Plus, I’ve gotten into royal icing and flooding and making my own pastry bags this year, and I wanted to try decorating some cookies on my own before the kids get off from school.

My mother is an artist, and let’s just say I’m…not. I’m a writer and a poet, and while those are surely artistic endeavors, I can’t color in the lines to save my live. Never have been able to. (Looking back now, this must have frustrated my mom, kinda like how it frustrates me when my kids end a sentence in a preposition or opt for a haiku when the school assignment is to write a poem of their own. #thestruggleisreal.)

The dough is one you mix together and put in the fridge overnight. Because I’ve been on deadline, let’s just say that this dough might have lived a few nights in the fridge.

And let’s also just say that maybe I was busy with jobs I actually get paid for, so I forgot to take a picture of me mixing this dough together. Hey, something’s got to pay for all the butter I use, you know?

Generally, I make these cookies into bells because that was the first cookie cutter I ever had, and I love it and the person that gave it to me, and I have a hard time letting go.

So I made one pan of bells, but then I decided my antidepressants are working better than ever, so I ventured out into snowflakes.
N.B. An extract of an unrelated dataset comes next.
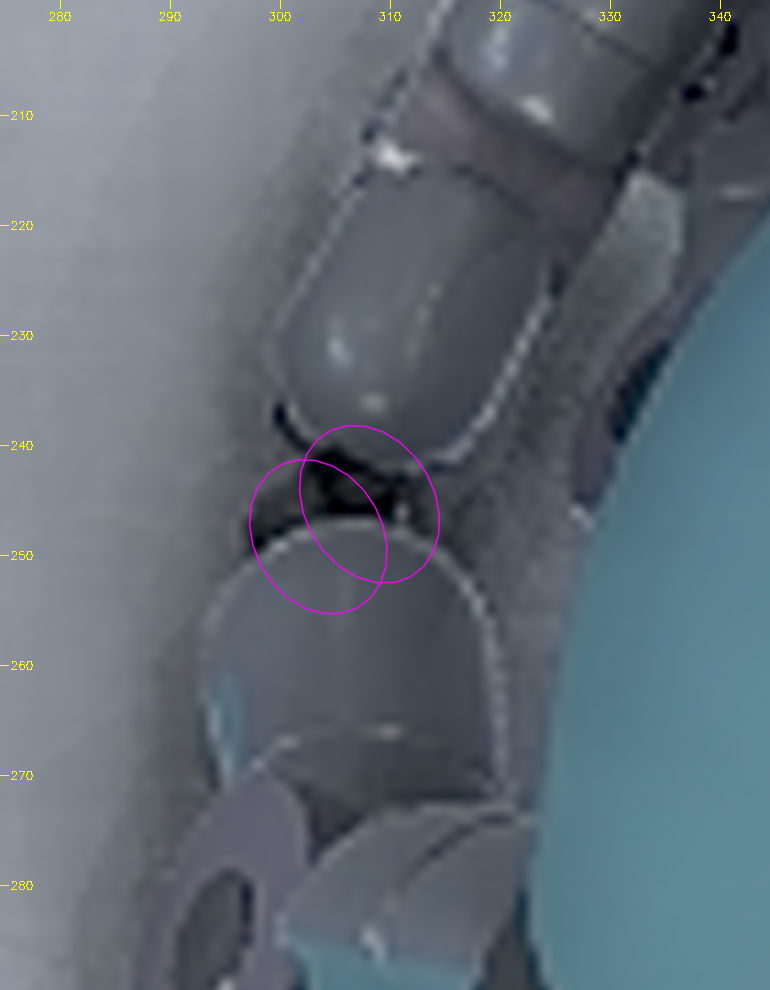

There were no tears. I consider it a moment of personal growth.

So let’s talk royal icing, shall we? I ventured into royal icing at the beginning of the month with my gingerbread people and my Louisiana cookies, and it went pretty well…after a while. So I mixed up some more for these cookies. I think I watched one too many episodes of the Holiday Baking Championship, because suddenly I’m all “You have to flood the cookies” and “these still aren’t dry.” Armed with my royal icing, some pastry bags, and Google images, I decorated my first pretty cookie…well, pretty much ever.
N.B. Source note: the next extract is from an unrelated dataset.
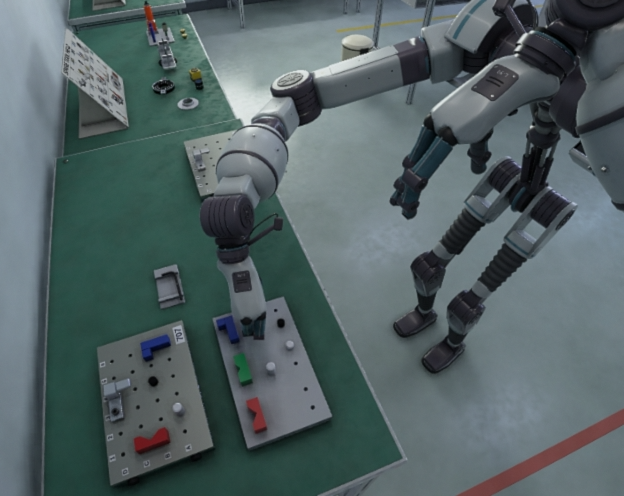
I decorated other bells too, but this one turned out the best.

So then I turned my sights towards my snowflakes and ventured out into other colors. I’m still quite shocked they turned out as well as they did.
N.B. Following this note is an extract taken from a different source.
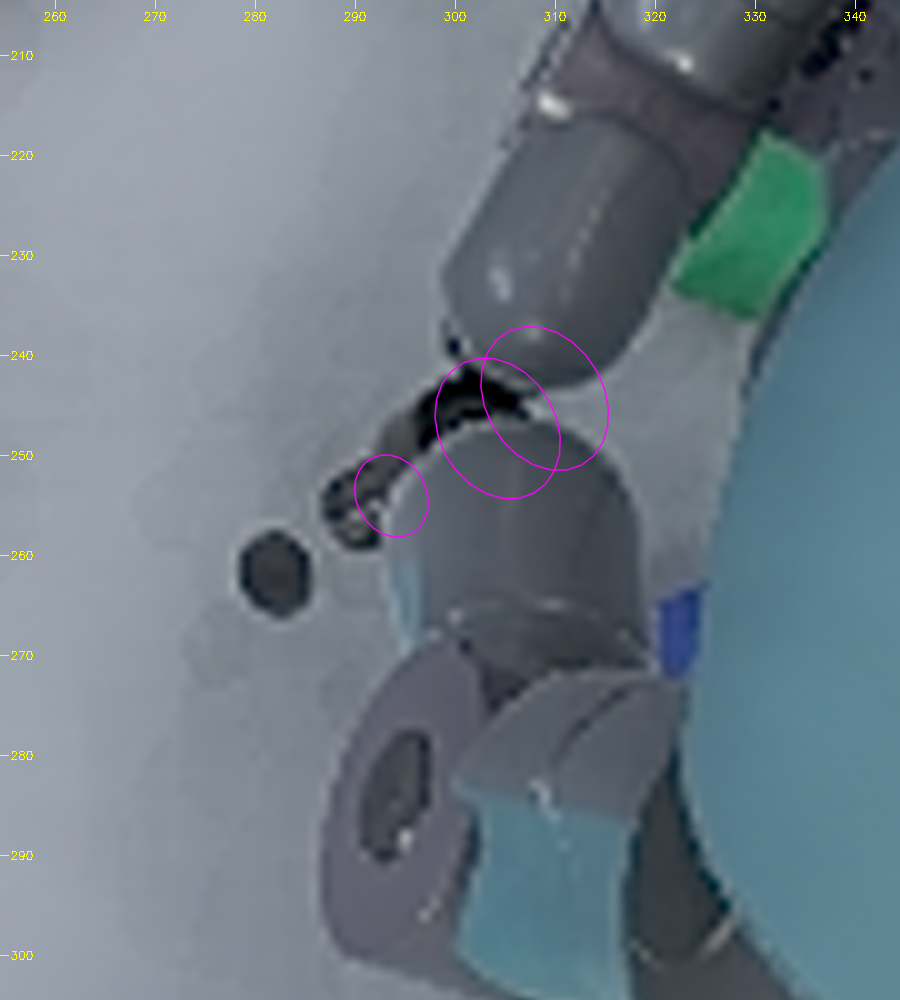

I need to get my frosting consistency right and maybe a smaller tip, but for the most part, I’m pretty happy.

These might go in the freezer next to the macarons that no one’s allowed to touch.

White Velvet Cut Outs

(from Gooseberry Patch’s Old-Fashioned Christmas Cookies)

1 c. butter, softened                           1 egg yolk

3 oz. cream cheese, softened              1/2 t vanilla

1 c sugar                                          2 1/2 c flour

Cream butter and cream cheese together. Beat in sugar. Add egg yolk and vanilla, then stir in flour. Gather dough in a ball and chill overnight. To prepare, pre heat oven to 350. Rolll dough out to 3/16″ and cut into desired shapes. Bake for 12 minutes or until edges are light brown.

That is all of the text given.